Manila, Philippines — Ministers of the Climate Vulnerable Forum (CVF), a group of developing countries susceptible to the negative effects of climate change, addressed the Philippine Senate on August 16 and presented how limiting global warming to 1.5 degrees Celsius would impact economies.
During the forum, climate scientists and development experts stressed the importance of working together to attain the goals of the Paris climate change agreement.
The deal aims to keep a global temperature rise this century well below 2 degrees Celsius – or even further to 1.5 degrees Celsius – above pre-industrial levels.
Senator Loren Legarda, chair of the Senate Committee on Climate Change, stressed the need to develop economies sustainably, but cautioned not to “let our respective economies grow in ways that led us to today’s climate crisis” however small the countries’ contributions are to carbon emissions.
Philippine President Rodrigo Duterte earlier said that he will not honor the Paris climate change agreement, citing reasons of industrialization and the negligible carbon emissions of the country.
He has since softened his stance, saying that he is willing to talk about the historic deal if it takes into consideration the economic plans of the country.
Also present in the high level climate policy forum were Department of Energy (DOE) Secretary Alfonso Cusi, National Economic Development Authority (NEDA) vice chairperson Ernesto Pernia, and Department of Transportation (DOT) Secretary Arthur Tugade.
Vulnerable countries on climate solutions
Efforts to limit the temperature increase even further to 1.5 degrees Celsius were a product of the CVF’s advocacy campaign at the climate negotiations in Paris.
“Small island developing states (SIDS) and climate vulnerable countries were the least influential in determining the outcome the negotiations.
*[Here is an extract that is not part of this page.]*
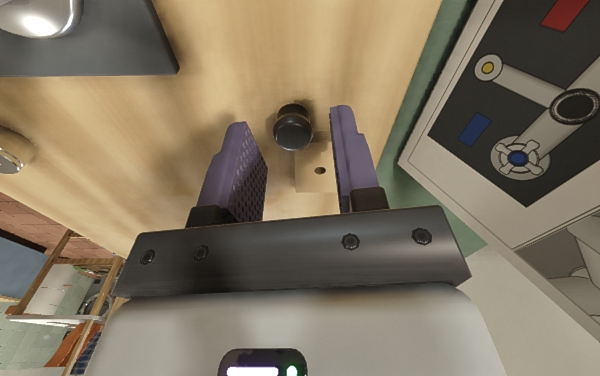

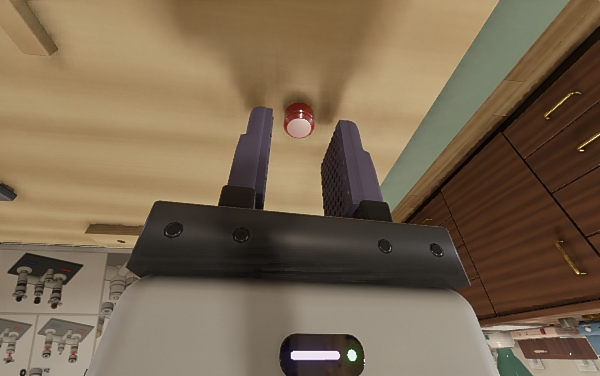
We were always the ones that needed to compromise,” said Climate Analytics senior climate diplomacy advisor Dr James Fletcher , who is from the Caribbean country St Lucia.
Small island states were the first to demand for a 1.5 degrees target in 2008. The negotiating block Alliance of Small Island States (AOSIS), after having commissioned a scientific study on a 2-degree global temperature rise and learned of its disastrous impacts, decided to support the more ambitious 1.5 degree goal. However, most other countries did not believe this to be realistic.
Seven years after, the tune has changed in favor of the vulnerable countries. In 2016, all 196 countries agreed on the ambitious temperature goal.
Amplifying and diversifying the voices for climate action and climate justice helped small, developing, and vulnerable countries become a strong voice inside the climate negotiations, said Dr Fletcher.
Difference of 1.5 and 2 degrees
For countries such as St. Lucia and the Philippines, the difference of a 0.5-degree warming can mean life or death. Currently, the world has warmed at 1 degree Celsius. Catastrophic events such as typhoon Haiyan happened at 0.8 degrees Celsius of warming.
Other small island states such as the Marshall Islands and Kiribati have started to buy land from other countries and to relocate their people as sea levels continue to rise, caused by the melting glaciers.
According to the Low Carbon Report by Climate Analytics, a two-degree rise in global temperature means 98% coral reef loss by 2050, 30% higher sea level rise for small islands in the South Pacific and Caribbean and South East Asia, and longer heat waves in tropical regions.
This will also have economic impacts such as occupational health risks, loss of lives, and community displacement. These impacts will be felt most by vulnerable countries.
Scientists have warned that current country commitments to the United Nations are not enough to curb warming to 1.5 degrees Celsius. However, for vulnerable countries where increasing temperature is a matter of survival, this is a challenge they would take on without any hesitation.
At the forum, the Philippines has handed over the presidency of the CVF to
The senator also posed a challenge to the new DOT and DOE secretaries, saying the Philippines needs energy that is affordable, sustainable clean and inexpensive, and transportation that is efficient, reliable, convenient, and inexpensive. Energy and transport are industries that produce the biggest emissions in the country.
“Bending the global warming curve is a moral imperative especially for developing countries. We cannot wait for the agreement to take effect before taking action,” she added.
Shiferaw Teklemariam, Ethiopia’s minister of Environment, Forestry, and Climate Change, accepted the leadership reminding all countries that “our unity must be strong and firm.”
“We should not be pointing fingers at each other. Climate change is a problem no one country can solve. We must not stand idle.”